The new training program will allow graduates from medical school to enter a program offering full psychiatry residency training and also earn a Ph.D. over seven years. The program will begin enrolling trainees at the first- and second-year levels in July 2014. On June 25, NIMH awarded the school a little over $175,000 for the first year of the program, with increasing amounts each year through 2017, and future funding will be determined on the basis of availability of funds and progress of the project.
In an interview with Psychiatric News, Rieder explained that in the Psychiatry Residency + Ph.D. Program, the clinical work of the standard residency program will be concentrated in the first three years, with didactic classwork toward the Ph.D. concentrated in the second and third years. The fourth through seventh years will be focused on a research project, thesis, and publications.
“Throughout the entire seven-year program, residents will continue with clinical work as part of their residency training,” Rieder said. “From year 4 through year 7, 80 percent or more of the trainees’ time will be spent on research.” Because of this, during those years the trainees will be eligible for the National Institutes of Health Loan Repayment Program, which could pay off up to $35,000 for each year of loans for college and medical school.
Rieder said he believes the program is a significant innovation and may serve as a new model for training psychiatrist-scientists. He added that the prevalent model by which most trainees receive M.D.-Ph.D. degrees through the Medical Scientist Training Programs (MSTP) in U.S. medical schools is costly, lengthy, and inefficient.
Typically in the MSTP, students begin Ph.D. training after completing two years of medical school classes; this Ph.D. training then takes as long as is necessary to complete and defend one’s thesis—on average four to five years. The student then begins the primary clinical year of medical school, followed by the final year, which usually involves mostly clinical electives.
This is followed by residency, which may be in a different school or city and is almost always heavily clinical for three years, with various amounts of elective time for research only in the fourth year. “So for psychiatrists who have pursued the traditional M.D.-Ph.D. route, there are at minimum five clinical years that separate the intensive period of Ph.D. research from the time that full-time research can be resumed,” Rieder said. “The clinical experiences may lead to a graduate’s never resuming research. How often this occurs is not known, but our own observations reveal it is not rare.”
Moreover, few candidates who complete an M.D.-Ph.D. program go into psychiatry. So the new seven-year program combining psychiatric residency and Ph.D. training at Mount Sinai represents what may prove an efficient way to produce psychiatrist-scientists who will be adept at the kind of translational research that links genetics and neuroscience with treatment studies, Rieder said.

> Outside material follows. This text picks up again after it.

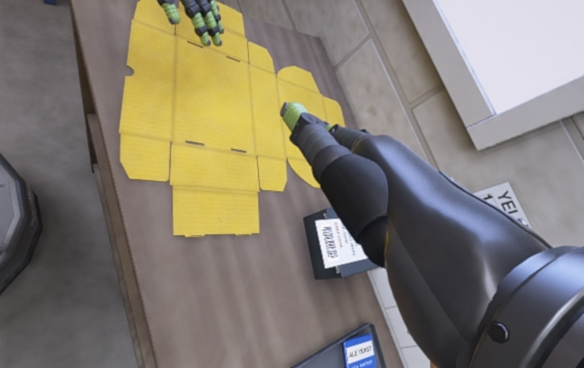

Rieder was member of a 2008 National Advisory Mental Health Council Workgroup on Research Training, sponsored by NIMH, which focused on the development of a new cadre of research psychiatrists. (Goodman was previously director of the Division of Adult Translational Research and Treatment Development at NIMH.)

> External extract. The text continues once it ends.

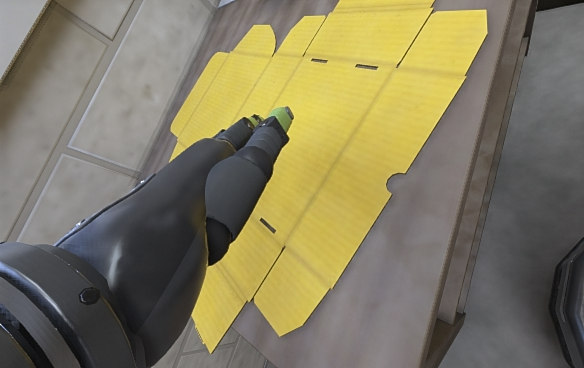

“There is a real interest at NIMH in having M.D.-Ph.D. scientists who are psychiatrists,” Rieder told Psychiatric News. “Research on the genetic and neurobiological etiology of mental illness is very difficult and sophisticated, and any physician who is applying for grants to do that kind of research will be competing with Ph.D. neuroscientists, so it’s extremely useful for psychiatrist researchers to also have the knowledge and skills from Ph.D. training.
“There is also a strong belief that physicians, because they understand mental disorders at the clinical level, are going to be more oriented toward translational research that will really help us bridge etiological research with new treatments for psychiatric illnesses.”
In the application for funding for the new seven-year psychiatric residency and Ph.D. program, Rieder and colleagues wrote: “Those with psychiatric training will have a greater level of knowledge of the phenomenology and treatment responses of patients with psychiatric disorders, a stronger commitment to do research of benefit to patients with psychiatric disorders, more experience in conducting research on patients with psychiatric disorders, and more familiarity with ways in which translational research in other areas of medicine has been conducted and led to clinical implementation, than those who are not M.D.s and have not had psychiatric training.”
They added that the development of animal models of psychiatric disorders requires in-depth knowledge of the disorders themselves and that an essential aspect of translational research is the extension of laboratory findings to humans in psychobiological or therapeutic studies.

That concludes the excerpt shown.